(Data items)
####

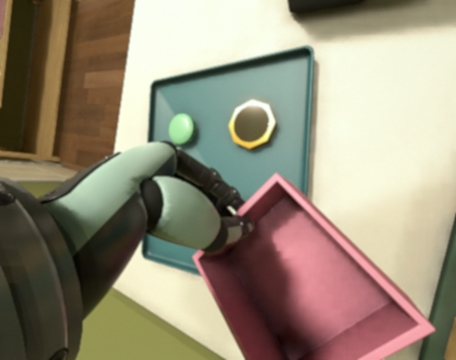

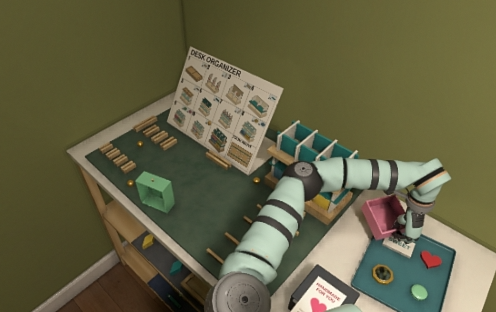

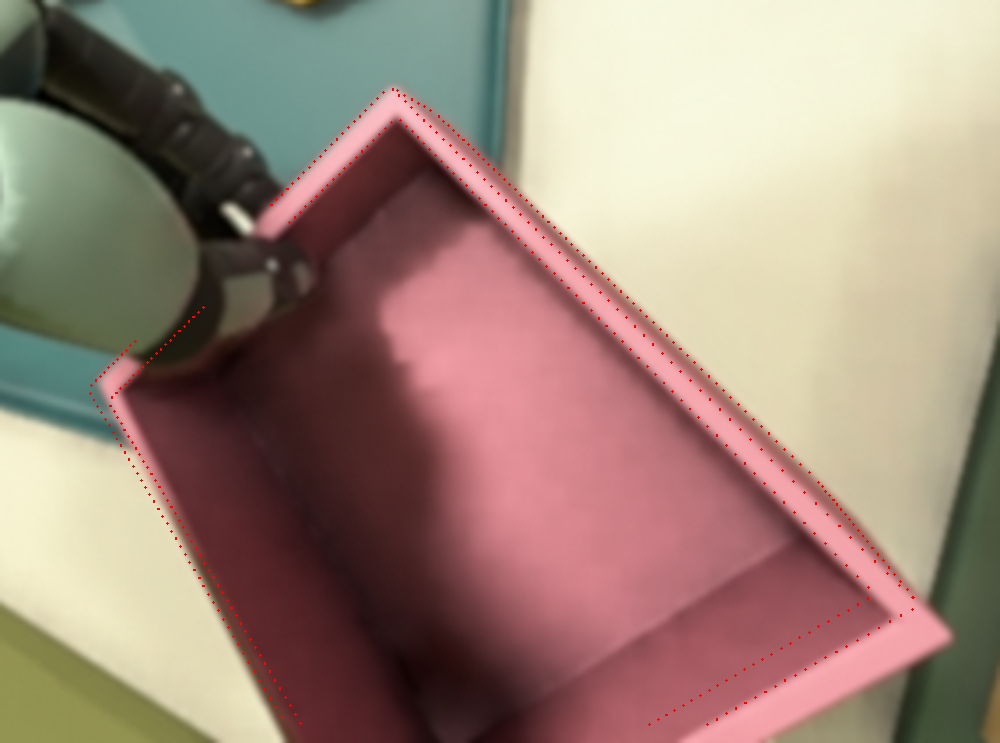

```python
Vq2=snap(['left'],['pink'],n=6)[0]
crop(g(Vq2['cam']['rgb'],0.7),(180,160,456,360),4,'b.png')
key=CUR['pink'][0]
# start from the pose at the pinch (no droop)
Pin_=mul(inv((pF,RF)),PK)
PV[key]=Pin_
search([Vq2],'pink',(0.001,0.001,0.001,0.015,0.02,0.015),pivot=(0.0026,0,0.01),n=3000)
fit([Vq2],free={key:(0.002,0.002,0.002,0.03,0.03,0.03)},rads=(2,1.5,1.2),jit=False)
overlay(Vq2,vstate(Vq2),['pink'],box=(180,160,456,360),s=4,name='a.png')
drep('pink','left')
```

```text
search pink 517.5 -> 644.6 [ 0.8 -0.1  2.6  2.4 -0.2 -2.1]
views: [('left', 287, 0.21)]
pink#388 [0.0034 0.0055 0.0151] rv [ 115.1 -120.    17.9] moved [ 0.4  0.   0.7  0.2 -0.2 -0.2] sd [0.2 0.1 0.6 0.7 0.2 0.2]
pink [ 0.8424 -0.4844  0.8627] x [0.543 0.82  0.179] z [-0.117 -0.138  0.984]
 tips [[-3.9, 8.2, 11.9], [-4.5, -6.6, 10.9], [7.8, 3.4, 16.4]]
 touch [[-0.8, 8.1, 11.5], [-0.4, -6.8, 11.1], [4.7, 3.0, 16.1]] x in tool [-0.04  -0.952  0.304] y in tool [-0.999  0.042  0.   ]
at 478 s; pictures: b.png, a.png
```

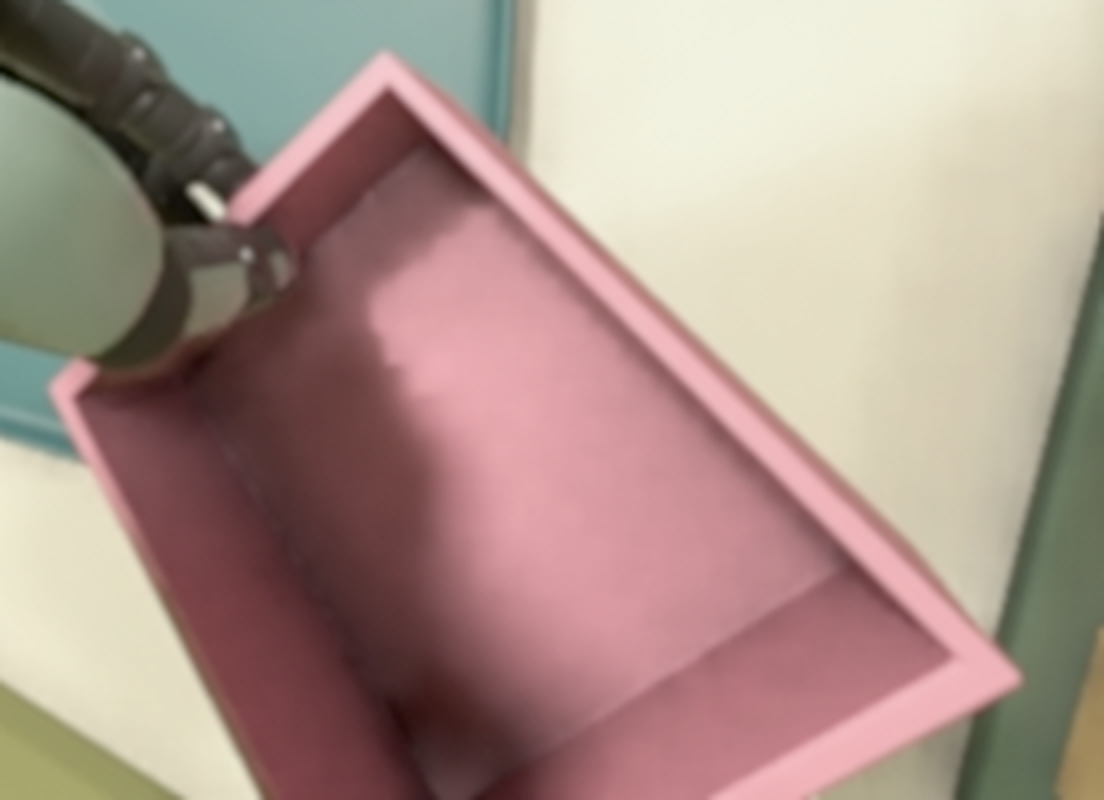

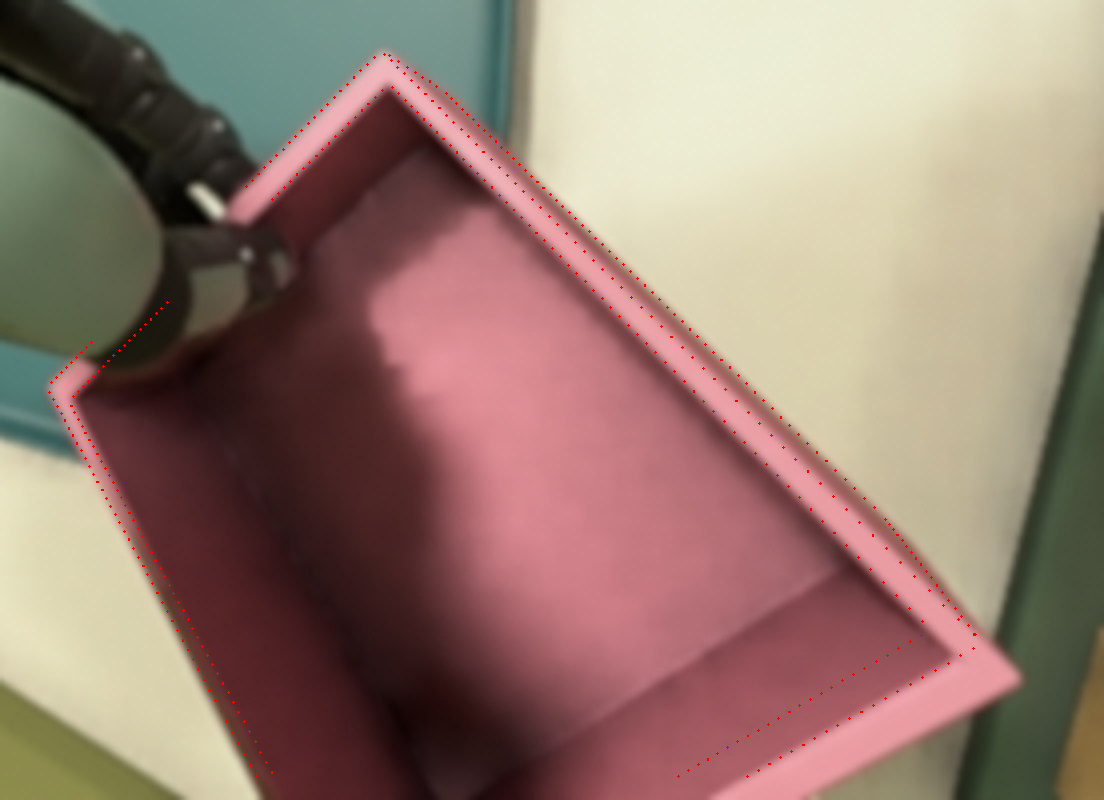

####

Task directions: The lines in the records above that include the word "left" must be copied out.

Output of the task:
Vq2=snap(['left'],['pink'],n=6)[0]
drep('pink','left')
views: [('left', 287, 0.21)]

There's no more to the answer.